3D glasses and CPU cycle counting

Monday, 7th April 2008

I reintroduced joystick support to the emulator front-end over the weekend, using a much more sensible input manager. The control editor form uses the same interface design for keyboard and joysticks - you click the button you wish to edit, it appears pressed, you press the key (or joystick button) you wish to bind to it and it pops back out again.

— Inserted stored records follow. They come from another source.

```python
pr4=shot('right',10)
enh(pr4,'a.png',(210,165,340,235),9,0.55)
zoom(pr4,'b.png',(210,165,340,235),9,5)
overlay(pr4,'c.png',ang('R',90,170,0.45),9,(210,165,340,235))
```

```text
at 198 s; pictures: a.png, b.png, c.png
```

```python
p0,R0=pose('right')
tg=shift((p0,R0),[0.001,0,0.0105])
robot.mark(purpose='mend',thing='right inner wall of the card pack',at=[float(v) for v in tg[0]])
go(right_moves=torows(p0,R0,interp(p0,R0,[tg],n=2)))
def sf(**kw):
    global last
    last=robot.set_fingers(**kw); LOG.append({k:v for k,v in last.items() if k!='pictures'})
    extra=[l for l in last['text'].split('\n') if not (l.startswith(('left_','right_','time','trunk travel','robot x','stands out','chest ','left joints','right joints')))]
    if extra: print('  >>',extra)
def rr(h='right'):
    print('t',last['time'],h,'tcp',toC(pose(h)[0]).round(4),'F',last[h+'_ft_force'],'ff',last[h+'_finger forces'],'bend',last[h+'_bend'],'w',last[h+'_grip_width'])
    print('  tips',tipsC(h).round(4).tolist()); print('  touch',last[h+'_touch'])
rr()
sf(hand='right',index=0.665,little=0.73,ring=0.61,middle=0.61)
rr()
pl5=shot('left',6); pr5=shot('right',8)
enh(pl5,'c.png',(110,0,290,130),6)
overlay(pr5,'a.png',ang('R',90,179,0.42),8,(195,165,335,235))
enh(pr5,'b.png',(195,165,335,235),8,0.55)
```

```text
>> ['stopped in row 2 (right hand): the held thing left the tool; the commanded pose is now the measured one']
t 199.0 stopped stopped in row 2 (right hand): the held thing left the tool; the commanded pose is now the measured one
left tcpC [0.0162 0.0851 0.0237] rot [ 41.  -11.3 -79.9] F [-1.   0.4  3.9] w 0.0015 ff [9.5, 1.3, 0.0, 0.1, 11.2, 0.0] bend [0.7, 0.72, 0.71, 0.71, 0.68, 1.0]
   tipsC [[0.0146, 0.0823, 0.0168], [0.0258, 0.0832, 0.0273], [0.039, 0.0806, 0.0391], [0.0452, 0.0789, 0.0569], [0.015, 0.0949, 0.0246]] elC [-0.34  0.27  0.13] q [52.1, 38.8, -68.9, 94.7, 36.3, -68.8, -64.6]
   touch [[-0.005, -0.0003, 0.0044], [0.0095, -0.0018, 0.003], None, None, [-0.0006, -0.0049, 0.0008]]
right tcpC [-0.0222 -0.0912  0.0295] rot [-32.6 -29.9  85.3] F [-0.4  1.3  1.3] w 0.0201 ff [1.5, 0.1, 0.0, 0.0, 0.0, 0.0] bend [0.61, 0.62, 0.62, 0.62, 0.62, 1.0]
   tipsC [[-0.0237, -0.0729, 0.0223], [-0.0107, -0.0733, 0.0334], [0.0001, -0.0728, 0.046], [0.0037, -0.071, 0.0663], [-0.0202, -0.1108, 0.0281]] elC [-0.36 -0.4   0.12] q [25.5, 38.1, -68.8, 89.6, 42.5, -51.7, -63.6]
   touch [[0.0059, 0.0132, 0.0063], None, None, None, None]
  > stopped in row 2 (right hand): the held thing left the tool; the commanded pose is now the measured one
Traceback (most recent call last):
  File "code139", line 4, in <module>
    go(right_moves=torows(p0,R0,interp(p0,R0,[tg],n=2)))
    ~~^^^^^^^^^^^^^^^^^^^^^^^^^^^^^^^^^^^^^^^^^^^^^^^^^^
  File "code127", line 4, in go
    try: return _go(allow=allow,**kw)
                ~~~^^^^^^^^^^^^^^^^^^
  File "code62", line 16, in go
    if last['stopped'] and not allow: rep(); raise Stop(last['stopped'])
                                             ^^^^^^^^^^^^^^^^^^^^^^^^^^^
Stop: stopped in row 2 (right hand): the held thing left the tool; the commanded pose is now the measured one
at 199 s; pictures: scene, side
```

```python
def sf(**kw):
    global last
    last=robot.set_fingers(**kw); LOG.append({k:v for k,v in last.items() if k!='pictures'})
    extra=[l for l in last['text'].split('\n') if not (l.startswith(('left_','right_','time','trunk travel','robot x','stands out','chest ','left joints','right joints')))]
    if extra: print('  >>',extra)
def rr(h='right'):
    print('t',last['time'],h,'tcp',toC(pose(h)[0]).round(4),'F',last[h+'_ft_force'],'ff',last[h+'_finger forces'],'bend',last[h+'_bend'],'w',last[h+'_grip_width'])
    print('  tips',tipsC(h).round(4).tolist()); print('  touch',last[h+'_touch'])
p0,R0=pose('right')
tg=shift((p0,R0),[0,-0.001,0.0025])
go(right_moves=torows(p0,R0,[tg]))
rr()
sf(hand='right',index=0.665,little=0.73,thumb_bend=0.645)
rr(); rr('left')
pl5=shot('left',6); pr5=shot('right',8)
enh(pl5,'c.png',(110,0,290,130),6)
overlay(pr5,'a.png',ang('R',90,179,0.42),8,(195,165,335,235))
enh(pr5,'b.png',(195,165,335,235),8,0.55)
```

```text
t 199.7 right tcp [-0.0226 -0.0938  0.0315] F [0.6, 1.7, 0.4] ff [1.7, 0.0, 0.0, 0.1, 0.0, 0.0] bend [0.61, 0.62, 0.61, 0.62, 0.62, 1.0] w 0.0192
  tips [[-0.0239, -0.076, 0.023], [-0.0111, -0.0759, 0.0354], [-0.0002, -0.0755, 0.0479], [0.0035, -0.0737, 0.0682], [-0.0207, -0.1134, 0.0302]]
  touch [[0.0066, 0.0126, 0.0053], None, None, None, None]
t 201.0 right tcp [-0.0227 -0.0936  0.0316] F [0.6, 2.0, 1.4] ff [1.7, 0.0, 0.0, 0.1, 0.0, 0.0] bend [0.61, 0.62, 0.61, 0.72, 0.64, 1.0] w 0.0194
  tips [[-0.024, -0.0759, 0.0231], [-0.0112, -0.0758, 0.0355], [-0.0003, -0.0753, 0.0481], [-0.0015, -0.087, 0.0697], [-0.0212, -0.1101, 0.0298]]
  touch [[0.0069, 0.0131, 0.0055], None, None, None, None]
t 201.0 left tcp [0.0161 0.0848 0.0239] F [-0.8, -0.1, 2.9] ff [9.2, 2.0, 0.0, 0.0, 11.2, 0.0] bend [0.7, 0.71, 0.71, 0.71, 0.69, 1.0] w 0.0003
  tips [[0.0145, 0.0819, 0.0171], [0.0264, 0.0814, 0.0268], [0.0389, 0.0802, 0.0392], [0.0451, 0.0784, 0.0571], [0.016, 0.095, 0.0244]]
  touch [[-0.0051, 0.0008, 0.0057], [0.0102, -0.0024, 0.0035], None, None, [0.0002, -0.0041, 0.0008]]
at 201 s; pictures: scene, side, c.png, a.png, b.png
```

It'll also check to see if you've moved the joystick in a particular direction on any of its reported axes.

Another feature I added was better support for games that used the 3D glasses, using a simple red-cyan anaglyph output blender.

MazeHunter3D.png    PoseidonWars3D.png

BladeEagle3D.png    SpaceHarrier3D.png

If the memory address range that the glasses respond to has been written to within the last three frames, it switches to the blending mode.

Irritatingly, with one glaring bug fix I managed to lower overall compatibility. Some instructions weren't being timed correctly (or at all) meaning that the emulator was executing too many instructions for the number of clock cycles it was asked to run. During the time each video scanline is run, 228 CPU cycles are executed. Upping this to 248 cycles (just for experimentation) fixes all known bugs - including the long-standing flickering pixels at the top of the screen in Cosmic Spacehead and display corruption in GP Rider. (However, digitised speech plays at a noticably higher pitch).

I'm not entirely sure why this is - it could be that some instructions are claiming to take too long, it could be yet another interrupt problem. To call this mildly frustrating is a bit of an understatement!